En mi anterior columna mencioné el dato curioso de que disponemos de mayor variación textual en aquellos textos atribuidos a Jesús que en cualquier otro texto de los evangelios. Este es un dato que debería hacer pensar a todos aquellos que hablan de toda la Biblia como Palabra de Dios. Porque si todos los textos que encontramos en nuestra versión de la Biblia han de ser considerados infalibles, inerrantes e incluso de autoría divina, ¿qué hemos de decir de aquellos que fueron insertados por autores, copistas o editores de la Biblia para hacerlos pasar por aquello que no son, en este caso palabras del propio Jesús?
Tenemos muchos ejemplos de dichas inserciones en nuestras biblias. Uno de entre muchos es el final del evangelio de Marcos. O quizá deberíamos hablar de finales, porque en la historia de la evolución del texto bíblico han aparecido seis finales distintos. Otro ejemplo igualmente conocido es el de la oración que Jesús supuestamente enseñó a sus discípulos. De esta oración también tenemos muchas versiones distintas. Sólo en el evangelio de Mateo se conocen al menos siete versiones, todas ellas distintas entre sí. Y si únicamente nos fijamos en la Biblia que tenemos a mano, ignorando por un momento los manuscritos bíblicos que difieren de nuestra versión bíblica, la oración de Jesús es distinta incluso entre evangelios, lo cual debería hacernos pensar por sí solo (lo realmente increíble es que los cristianos se hayan acostumbrado a pasar por alto elementos tan básicos como este).
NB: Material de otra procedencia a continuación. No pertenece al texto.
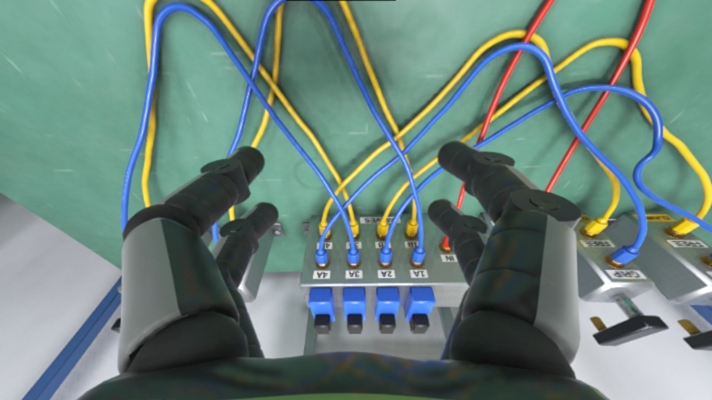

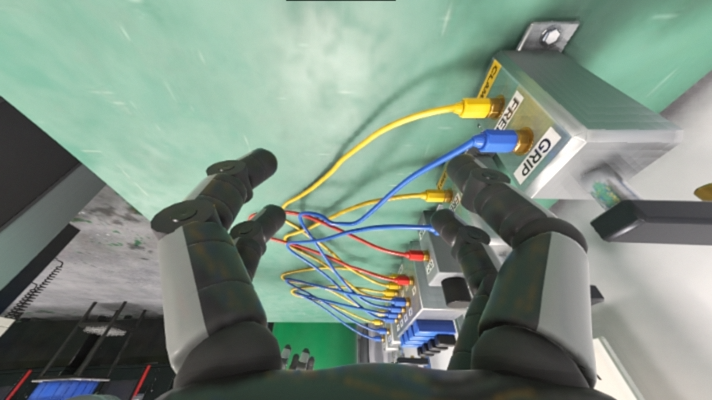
Hoy sabemos con bastante seguridad que en los dos ejemplos de más arriba las versiones cortas de los textos son las más cercanas al texto original (bueno, en el ejemplo de la oración la historia es aún más complicada: seguramente nunca hubo un Padre Nuestro). Las versiones largas fueron creadas más tarde por personas que no vieron problema alguno en poner en labios de Jesús aquello que ellos consideraron adecuado (cosas que Jesús probablemente nunca dijo). Cuando Eusebio, uno de los historiadores de la iglesia primitiva, fue preguntado hace siglos por las inconsistencias que el final largo de Marcos introducía al compararlo con otros evangelios, la respuesta de Eusebio fue optar por dejar a un lado aquellos manuscritos que contenían dichos textos problemáticos. En otras palabras, los cristianos tenemos autoridad para decidir qué variantes textuales son más aceptables y cuáles podemos dejar a un lado. Cierto es que en otra ocasión Eusebio enfatiza que discrepancias textuales no deberían hacernos poner unas variantes por encima de otras. Sin embargo, en mi opinión, de estas dos respuestas la primera resulta más adecuada al tratar con el tema que tenemos entre manos (de hecho, me atrevería a decir que lo primero es precisamente lo que los cristianos hacemos a diario en nuestro estudio de la Biblia, sea que lo hagamos conscientemente o no).
Y he aquí el problema que los que argumentan a favor de toda la Biblia como Palabra de Dios tienen que afrontar. Porque si los cristianos tenemos autoridad para tomar y dejar textos bíblicos, y considerando que de los miles de manuscritos que tenemos no existen dos iguales, ¿no sería más apropiado optar por referirnos a la Biblia como un conjunto de libros que contienen algunos textos que apuntan a Dios, en lugar de hablar de toda la Biblia como Palabra de Dios?